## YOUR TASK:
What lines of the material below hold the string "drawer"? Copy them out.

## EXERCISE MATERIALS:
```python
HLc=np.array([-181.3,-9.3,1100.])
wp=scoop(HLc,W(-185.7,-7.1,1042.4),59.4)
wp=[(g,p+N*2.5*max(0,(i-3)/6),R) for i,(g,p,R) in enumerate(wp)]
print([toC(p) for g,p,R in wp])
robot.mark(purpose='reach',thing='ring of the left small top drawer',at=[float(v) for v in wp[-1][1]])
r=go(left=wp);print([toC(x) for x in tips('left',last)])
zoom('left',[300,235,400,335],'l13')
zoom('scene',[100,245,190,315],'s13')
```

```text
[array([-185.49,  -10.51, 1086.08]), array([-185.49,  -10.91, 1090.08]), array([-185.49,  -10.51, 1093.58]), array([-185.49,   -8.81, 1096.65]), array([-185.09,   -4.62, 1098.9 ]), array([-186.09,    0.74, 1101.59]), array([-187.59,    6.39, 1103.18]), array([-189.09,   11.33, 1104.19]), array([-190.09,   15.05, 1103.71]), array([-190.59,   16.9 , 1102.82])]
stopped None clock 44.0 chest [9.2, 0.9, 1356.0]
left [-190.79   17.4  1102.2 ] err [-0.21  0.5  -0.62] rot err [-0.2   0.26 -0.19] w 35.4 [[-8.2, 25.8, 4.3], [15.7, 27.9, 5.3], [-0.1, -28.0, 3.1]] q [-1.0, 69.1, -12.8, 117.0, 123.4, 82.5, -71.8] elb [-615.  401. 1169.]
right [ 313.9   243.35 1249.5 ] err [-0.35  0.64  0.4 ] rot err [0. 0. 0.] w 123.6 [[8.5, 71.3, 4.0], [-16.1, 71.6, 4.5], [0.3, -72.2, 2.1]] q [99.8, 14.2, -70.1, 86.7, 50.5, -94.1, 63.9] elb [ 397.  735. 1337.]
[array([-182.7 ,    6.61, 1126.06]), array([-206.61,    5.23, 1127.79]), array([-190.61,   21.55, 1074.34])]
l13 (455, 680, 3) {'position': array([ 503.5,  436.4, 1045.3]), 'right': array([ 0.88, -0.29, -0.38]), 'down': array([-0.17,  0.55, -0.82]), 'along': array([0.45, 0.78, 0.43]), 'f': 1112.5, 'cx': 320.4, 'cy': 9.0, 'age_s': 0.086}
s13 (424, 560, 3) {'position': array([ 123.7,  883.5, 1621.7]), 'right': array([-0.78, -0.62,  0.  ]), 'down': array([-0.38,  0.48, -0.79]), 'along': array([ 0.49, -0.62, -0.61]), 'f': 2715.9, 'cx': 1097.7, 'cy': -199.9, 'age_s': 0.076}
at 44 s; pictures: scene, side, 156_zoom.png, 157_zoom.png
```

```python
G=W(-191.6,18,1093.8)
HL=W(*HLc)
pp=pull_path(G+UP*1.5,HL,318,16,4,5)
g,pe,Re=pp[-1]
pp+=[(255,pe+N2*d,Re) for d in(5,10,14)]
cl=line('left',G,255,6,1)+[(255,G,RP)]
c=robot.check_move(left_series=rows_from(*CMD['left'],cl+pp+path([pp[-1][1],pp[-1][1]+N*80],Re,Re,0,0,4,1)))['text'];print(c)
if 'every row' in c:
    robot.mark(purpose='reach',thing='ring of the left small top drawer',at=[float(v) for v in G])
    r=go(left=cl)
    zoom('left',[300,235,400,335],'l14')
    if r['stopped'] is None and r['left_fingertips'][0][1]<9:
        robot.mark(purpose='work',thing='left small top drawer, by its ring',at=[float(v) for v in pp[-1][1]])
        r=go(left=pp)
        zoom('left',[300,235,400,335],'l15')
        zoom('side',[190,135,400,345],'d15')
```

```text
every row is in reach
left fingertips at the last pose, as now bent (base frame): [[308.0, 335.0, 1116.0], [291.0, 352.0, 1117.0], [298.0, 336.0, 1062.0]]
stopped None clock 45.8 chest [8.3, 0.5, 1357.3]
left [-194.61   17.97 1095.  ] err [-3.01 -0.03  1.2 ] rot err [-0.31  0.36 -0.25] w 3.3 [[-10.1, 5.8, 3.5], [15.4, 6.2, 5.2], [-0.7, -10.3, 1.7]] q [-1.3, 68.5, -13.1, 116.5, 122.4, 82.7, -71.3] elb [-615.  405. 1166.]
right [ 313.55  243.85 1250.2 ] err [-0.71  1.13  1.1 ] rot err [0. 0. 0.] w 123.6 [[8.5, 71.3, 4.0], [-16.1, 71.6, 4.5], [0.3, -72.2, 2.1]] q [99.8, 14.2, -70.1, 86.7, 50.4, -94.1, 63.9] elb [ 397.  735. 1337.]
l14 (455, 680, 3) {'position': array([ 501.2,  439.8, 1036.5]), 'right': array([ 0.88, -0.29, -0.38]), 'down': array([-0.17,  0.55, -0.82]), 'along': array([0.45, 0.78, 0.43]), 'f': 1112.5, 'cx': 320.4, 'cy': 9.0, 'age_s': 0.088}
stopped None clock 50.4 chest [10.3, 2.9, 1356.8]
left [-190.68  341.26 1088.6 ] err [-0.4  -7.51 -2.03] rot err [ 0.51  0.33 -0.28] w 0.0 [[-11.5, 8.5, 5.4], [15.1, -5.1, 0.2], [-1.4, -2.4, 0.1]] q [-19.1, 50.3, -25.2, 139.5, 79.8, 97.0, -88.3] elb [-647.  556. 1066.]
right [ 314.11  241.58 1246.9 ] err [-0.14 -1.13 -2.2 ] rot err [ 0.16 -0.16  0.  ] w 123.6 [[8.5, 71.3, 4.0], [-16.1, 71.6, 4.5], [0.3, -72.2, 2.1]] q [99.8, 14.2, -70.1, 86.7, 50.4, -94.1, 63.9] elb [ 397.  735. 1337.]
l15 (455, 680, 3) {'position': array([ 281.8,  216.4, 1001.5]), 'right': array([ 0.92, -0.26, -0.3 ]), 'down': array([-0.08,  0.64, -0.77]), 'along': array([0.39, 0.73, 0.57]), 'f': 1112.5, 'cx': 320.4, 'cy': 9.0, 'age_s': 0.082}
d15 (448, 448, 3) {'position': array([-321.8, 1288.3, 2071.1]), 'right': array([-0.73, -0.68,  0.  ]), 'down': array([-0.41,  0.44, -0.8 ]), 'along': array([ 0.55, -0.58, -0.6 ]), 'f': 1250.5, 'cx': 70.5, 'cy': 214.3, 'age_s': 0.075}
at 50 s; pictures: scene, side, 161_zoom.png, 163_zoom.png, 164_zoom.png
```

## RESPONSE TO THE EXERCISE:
robot.mark(purpose='reach',thing='ring of the left small top drawer',at=[float(v) for v in wp[-1][1]])
    robot.mark(purpose='reach',thing='ring of the left small top drawer',at=[float(v) for v in G])
        robot.mark(purpose='work',thing='left small top drawer, by its ring',at=[float(v) for v in pp[-1][1]])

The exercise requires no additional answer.